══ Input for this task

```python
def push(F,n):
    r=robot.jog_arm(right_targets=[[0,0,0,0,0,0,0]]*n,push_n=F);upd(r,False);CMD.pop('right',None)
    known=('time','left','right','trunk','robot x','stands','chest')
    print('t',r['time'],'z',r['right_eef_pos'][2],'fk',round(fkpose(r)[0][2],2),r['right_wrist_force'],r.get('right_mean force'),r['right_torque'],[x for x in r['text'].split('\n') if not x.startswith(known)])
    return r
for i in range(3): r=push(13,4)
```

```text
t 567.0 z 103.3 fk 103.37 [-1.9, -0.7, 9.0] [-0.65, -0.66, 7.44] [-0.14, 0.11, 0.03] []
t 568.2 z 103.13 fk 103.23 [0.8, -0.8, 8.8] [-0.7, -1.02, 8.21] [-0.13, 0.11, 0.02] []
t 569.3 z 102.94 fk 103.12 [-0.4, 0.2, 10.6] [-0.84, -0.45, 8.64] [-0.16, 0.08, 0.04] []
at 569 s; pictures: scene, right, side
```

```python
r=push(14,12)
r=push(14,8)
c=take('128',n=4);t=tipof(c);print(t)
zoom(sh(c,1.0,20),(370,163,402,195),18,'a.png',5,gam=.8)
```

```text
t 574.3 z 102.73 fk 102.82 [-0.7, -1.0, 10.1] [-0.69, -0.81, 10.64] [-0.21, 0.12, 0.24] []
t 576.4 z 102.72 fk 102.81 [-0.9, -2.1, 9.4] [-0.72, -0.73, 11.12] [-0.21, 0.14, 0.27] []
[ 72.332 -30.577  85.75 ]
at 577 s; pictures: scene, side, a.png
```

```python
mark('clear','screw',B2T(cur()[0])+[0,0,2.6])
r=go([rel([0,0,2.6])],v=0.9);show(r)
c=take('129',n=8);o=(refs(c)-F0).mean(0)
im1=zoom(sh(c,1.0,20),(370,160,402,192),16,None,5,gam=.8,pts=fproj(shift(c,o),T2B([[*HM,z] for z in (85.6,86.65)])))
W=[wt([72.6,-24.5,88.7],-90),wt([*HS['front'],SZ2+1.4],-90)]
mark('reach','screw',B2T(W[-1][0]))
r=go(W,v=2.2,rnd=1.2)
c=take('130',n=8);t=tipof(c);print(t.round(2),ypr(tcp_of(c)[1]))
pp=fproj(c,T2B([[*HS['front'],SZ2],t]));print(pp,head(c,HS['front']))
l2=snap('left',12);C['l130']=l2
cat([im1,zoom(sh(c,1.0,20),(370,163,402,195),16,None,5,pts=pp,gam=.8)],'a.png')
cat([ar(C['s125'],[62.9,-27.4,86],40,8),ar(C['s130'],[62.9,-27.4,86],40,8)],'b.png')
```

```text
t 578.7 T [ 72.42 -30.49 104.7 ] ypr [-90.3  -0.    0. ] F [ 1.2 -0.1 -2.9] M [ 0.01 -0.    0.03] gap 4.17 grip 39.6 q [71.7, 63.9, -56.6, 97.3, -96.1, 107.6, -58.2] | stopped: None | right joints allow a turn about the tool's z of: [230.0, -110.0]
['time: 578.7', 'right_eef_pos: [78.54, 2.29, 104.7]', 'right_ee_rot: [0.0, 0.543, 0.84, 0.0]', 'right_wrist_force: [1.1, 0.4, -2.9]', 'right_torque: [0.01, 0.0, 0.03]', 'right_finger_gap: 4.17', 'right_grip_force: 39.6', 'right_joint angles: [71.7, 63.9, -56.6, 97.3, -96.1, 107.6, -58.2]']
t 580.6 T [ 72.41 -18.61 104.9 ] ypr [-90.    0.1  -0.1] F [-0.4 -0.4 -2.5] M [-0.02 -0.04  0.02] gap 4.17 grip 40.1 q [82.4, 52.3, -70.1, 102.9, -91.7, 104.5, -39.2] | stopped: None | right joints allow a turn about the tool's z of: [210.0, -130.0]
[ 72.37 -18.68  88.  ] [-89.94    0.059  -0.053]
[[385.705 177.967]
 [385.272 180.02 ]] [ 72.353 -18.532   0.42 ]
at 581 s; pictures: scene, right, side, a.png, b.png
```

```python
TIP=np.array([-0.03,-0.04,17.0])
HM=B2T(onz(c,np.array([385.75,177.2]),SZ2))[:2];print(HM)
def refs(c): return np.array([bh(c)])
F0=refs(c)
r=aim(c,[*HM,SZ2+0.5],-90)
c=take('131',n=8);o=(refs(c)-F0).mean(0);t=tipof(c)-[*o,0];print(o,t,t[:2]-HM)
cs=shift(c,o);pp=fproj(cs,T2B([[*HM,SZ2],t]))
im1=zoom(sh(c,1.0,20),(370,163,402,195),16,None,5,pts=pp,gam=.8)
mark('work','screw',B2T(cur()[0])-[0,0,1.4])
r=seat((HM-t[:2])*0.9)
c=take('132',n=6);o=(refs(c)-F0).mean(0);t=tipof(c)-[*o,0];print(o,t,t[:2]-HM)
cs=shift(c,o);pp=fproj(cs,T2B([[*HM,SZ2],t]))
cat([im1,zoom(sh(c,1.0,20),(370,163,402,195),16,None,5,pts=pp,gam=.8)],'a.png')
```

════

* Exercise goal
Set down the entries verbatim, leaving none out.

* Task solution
```python
def push(F,n):
    r=robot.jog_arm(right_targets=[[0,0,0,0,0,0,0]]*n,push_n=F);upd(r,False);CMD.pop('right',None)
    known=('time','left','right','trunk','robot x','stands','chest')
    print('t',r['time'],'z',r['right_eef_pos'][2],'fk',round(fkpose(r)[0][2],2),r['right_wrist_force'],r.get('right_mean force'),r['right_torque'],[x for x in r['text'].split('\n') if not x.startswith(known)])
    return r
for i in range(3): r=push(13,4)
```

```text
t 567.0 z 103.3 fk 103.37 [-1.9, -0.7, 9.0] [-0.65, -0.66, 7.44] [-0.14, 0.11, 0.03] []
t 568.2 z 103.13 fk 103.23 [0.8, -0.8, 8.8] [-0.7, -1.02, 8.21] [-0.13, 0.11, 0.02] []
t 569.3 z 102.94 fk 103.12 [-0.4, 0.2, 10.6] [-0.84, -0.45, 8.64] [-0.16, 0.08, 0.04] []
at 569 s; pictures: scene, right, side
```

```python
r=push(14,12)
r=push(14,8)
c=take('128',n=4);t=tipof(c);print(t)
zoom(sh(c,1.0,20),(370,163,402,195),18,'a.png',5,gam=.8)
```

```text
t 574.3 z 102.73 fk 102.82 [-0.7, -1.0, 10.1] [-0.69, -0.81, 10.64] [-0.21, 0.12, 0.24] []
t 576.4 z 102.72 fk 102.81 [-0.9, -2.1, 9.4] [-0.72, -0.73, 11.12] [-0.21, 0.14, 0.27] []
[ 72.332 -30.577  85.75 ]
at 577 s; pictures: scene, side, a.png
```

```python
mark('clear','screw',B2T(cur()[0])+[0,0,2.6])
r=go([rel([0,0,2.6])],v=0.9);show(r)
c=take('129',n=8);o=(refs(c)-F0).mean(0)
im1=zoom(sh(c,1.0,20),(370,160,402,192),16,None,5,gam=.8,pts=fproj(shift(c,o),T2B([[*HM,z] for z in (85.6,86.65)])))
W=[wt([72.6,-24.5,88.7],-90),wt([*HS['front'],SZ2+1.4],-90)]
mark('reach','screw',B2T(W[-1][0]))
r=go(W,v=2.2,rnd=1.2)
c=take('130',n=8);t=tipof(c);print(t.round(2),ypr(tcp_of(c)[1]))
pp=fproj(c,T2B([[*HS['front'],SZ2],t]));print(pp,head(c,HS['front']))
l2=snap('left',12);C['l130']=l2
cat([im1,zoom(sh(c,1.0,20),(370,163,402,195),16,None,5,pts=pp,gam=.8)],'a.png')
cat([ar(C['s125'],[62.9,-27.4,86],40,8),ar(C['s130'],[62.9,-27.4,86],40,8)],'b.png')
```

```text
t 578.7 T [ 72.42 -30.49 104.7 ] ypr [-90.3  -0.    0. ] F [ 1.2 -0.1 -2.9] M [ 0.01 -0.    0.03] gap 4.17 grip 39.6 q [71.7, 63.9, -56.6, 97.3, -96.1, 107.6, -58.2] | stopped: None | right joints allow a turn about the tool's z of: [230.0, -110.0]
['time: 578.7', 'right_eef_pos: [78.54, 2.29, 104.7]', 'right_ee_rot: [0.0, 0.543, 0.84, 0.0]', 'right_wrist_force: [1.1, 0.4, -2.9]', 'right_torque: [0.01, 0.0, 0.03]', 'right_finger_gap: 4.17', 'right_grip_force: 39.6', 'right_joint angles: [71.7, 63.9, -56.6, 97.3, -96.1, 107.6, -58.2]']
t 580.6 T [ 72.41 -18.61 104.9 ] ypr [-90.    0.1  -0.1] F [-0.4 -0.4 -2.5] M [-0.02 -0.04  0.02] gap 4.17 grip 40.1 q [82.4, 52.3, -70.1, 102.9, -91.7, 104.5, -39.2] | stopped: None | right joints allow a turn about the tool's z of: [210.0, -130.0]
[ 72.37 -18.68  88.  ] [-89.94    0.059  -0.053]
[[385.705 177.967]
 [385.272 180.02 ]] [ 72.353 -18.532   0.42 ]
at 581 s; pictures: scene, right, side, a.png, b.png
```

```python
TIP=np.array([-0.03,-0.04,17.0])
HM=B2T(onz(c,np.array([385.75,177.2]),SZ2))[:2];print(HM)
def refs(c): return np.array([bh(c)])
F0=refs(c)
r=aim(c,[*HM,SZ2+0.5],-90)
c=take('131',n=8);o=(refs(c)-F0).mean(0);t=tipof(c)-[*o,0];print(o,t,t[:2]-HM)
cs=shift(c,o);pp=fproj(cs,T2B([[*HM,SZ2],t]))
im1=zoom(sh(c,1.0,20),(370,163,402,195),16,None,5,pts=pp,gam=.8)
mark('work','screw',B2T(cur()[0])-[0,0,1.4])
r=seat((HM-t[:2])*0.9)
c=take('132',n=6);o=(refs(c)-F0).mean(0);t=tipof(c)-[*o,0];print(o,t,t[:2]-HM)
cs=shift(c,o);pp=fproj(cs,T2B([[*HM,SZ2],t]))
cat([im1,zoom(sh(c,1.0,20),(370,163,402,195),16,None,5,pts=pp,gam=.8)],'a.png')
```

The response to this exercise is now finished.